Friday, October 2, 2009

Build to think

Over at Musings from an Amateur, Bryce Bunting wonders why students love to learn but don't like school. He tells the story of coming to like writing not from taking writing classes but from blogging. His explanation of why he learns this way? What Prof. of New Media Clay Shirkey refers to as the "architecture of participation."

Shirley suggests that old media had only one model--comsumption. Experts produced, the public consumed. New media, on the other hand is built around a three-part model: consumption, production, and sharing. In Shirkey's view production and sharing are ever more important, because people are willing now to spend a bit of their "cognitive surplus" on exactly those things. We don't only watch (consume) TV. We also make it.

The analogies to education are pretty clear here. The old model of education was consumption based--experts produced knowledge, students consumed it. When they had consumed it well enough, they demonstrated it by producing something of their own.

I hope we are moving towards a "new media" model of education, where consuption, producing, and sharing all take up major proportions of student and faculty time. (After all, one of the main complaints of faculty is that they don't get time to consume (i.e. read, do research, take a sabbatical) because they are always producing stuff.)

But how to do it? Tim Brown suggests that "design thinking" can make it possible. His ideas are far bigger than I can describe here, but one phrase in his talk stood out to me--that designers shouldn't "think about what to build" they should "build in order to think." (This turn reminds me of William Carlos Williams' line "no ideas but in things.")

If education is based on the idea that we build to think, it has several implications:
  1. No need to start with giving the background--start with doing. Write a paper to discover what you know and don't know; learn to play an instrument by playing it.
  2. Do the same thing several times in order to get better.
  3. Build trust, because when it isn't possible to know the outcome in advance, the project depends on trust (or community) not a promise of success down the road.
  4. Trust grows when work focuses on real human need.
  5. The realm of real human need is huge. Working on needs isn't, then, just about hunger and poverty. Instead it is about being honest in public about one's own weakness and showing patience with those of others.
  6. Work in public, revise in public, fail in public.

2 comments:

Unknown said...

Gary,

Do you think that design thinking could ever be part of a general education program?
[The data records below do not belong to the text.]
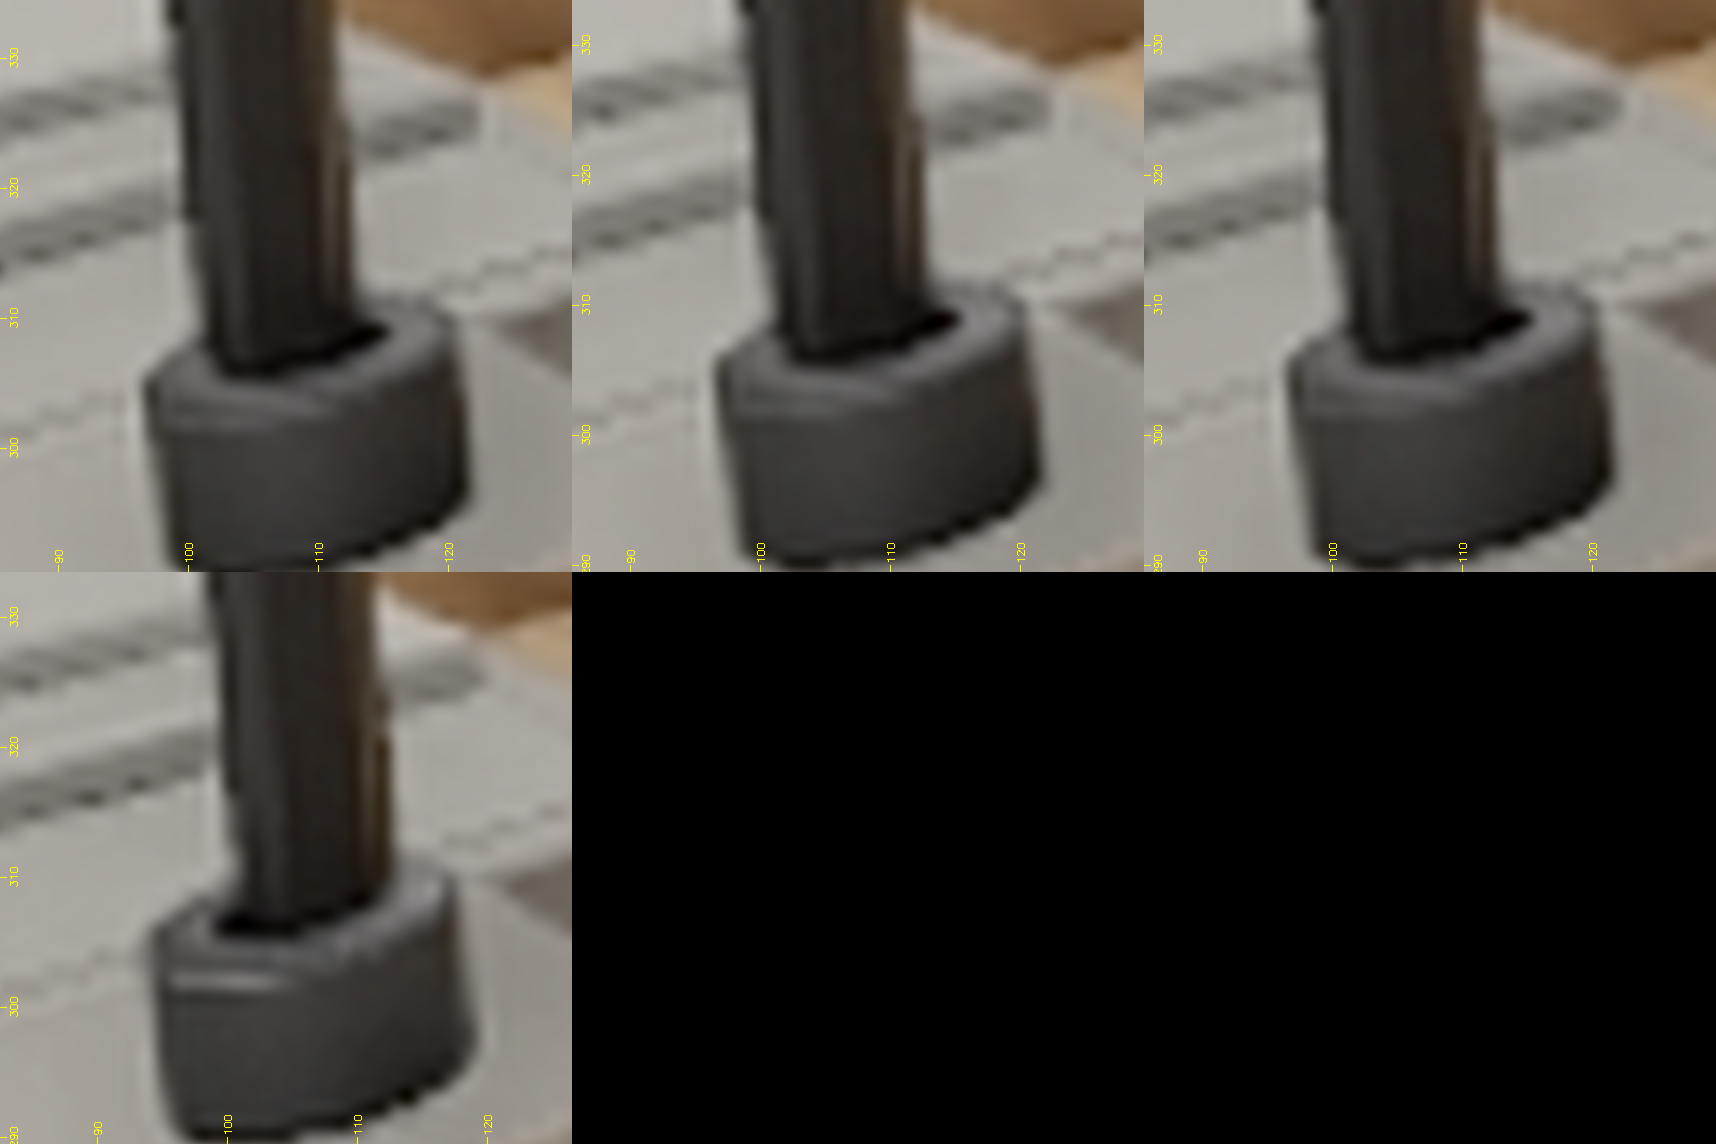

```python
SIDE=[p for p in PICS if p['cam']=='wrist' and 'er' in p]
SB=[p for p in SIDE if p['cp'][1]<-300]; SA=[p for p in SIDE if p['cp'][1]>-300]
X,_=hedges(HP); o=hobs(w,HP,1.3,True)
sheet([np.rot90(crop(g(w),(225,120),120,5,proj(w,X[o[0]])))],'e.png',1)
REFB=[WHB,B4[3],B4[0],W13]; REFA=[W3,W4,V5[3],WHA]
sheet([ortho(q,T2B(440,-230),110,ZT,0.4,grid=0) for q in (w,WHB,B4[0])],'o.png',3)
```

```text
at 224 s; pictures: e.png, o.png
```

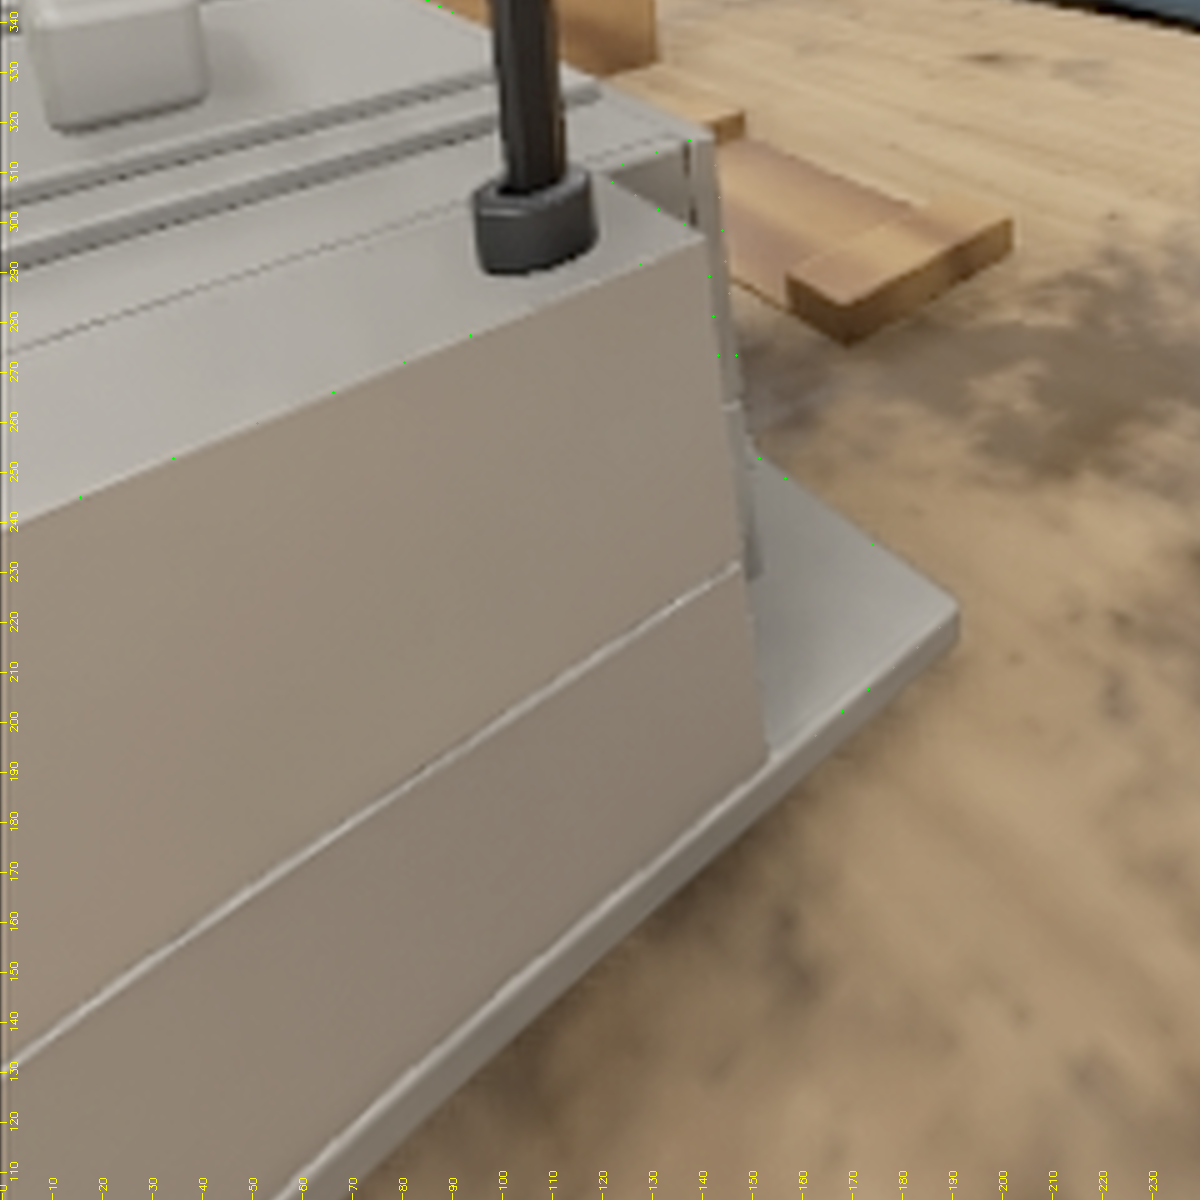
Or, would formalizing it in that way just bastardize the whole process?

I've talked to Andy Gibbons in BYU's IP&T department a couple of times about this, but I still have doubts that making it part of a formal curriculum would lead to meaningful gains in design thinking among students.

gary said...

Bryce,
IDEO has figured out how to do it in a global design/community development business so you would think it could happen on a campus. I think the trick is to get it built in the right way--experimental seminars instead of freshman seminars; group projects instead of learning communities; senior design projects rather than theses. At a course level it would take some thinking, but I can see how a history class, for example, could grow out of questions and problems rather than topics and research.

I'd love to explore it, because I think it could be a key to responding to the cost/quality challenges schools like Westminster face.

Why are you skeptical? Is it largely because of the way that an approach becomes a "solution" and so loses flexibility?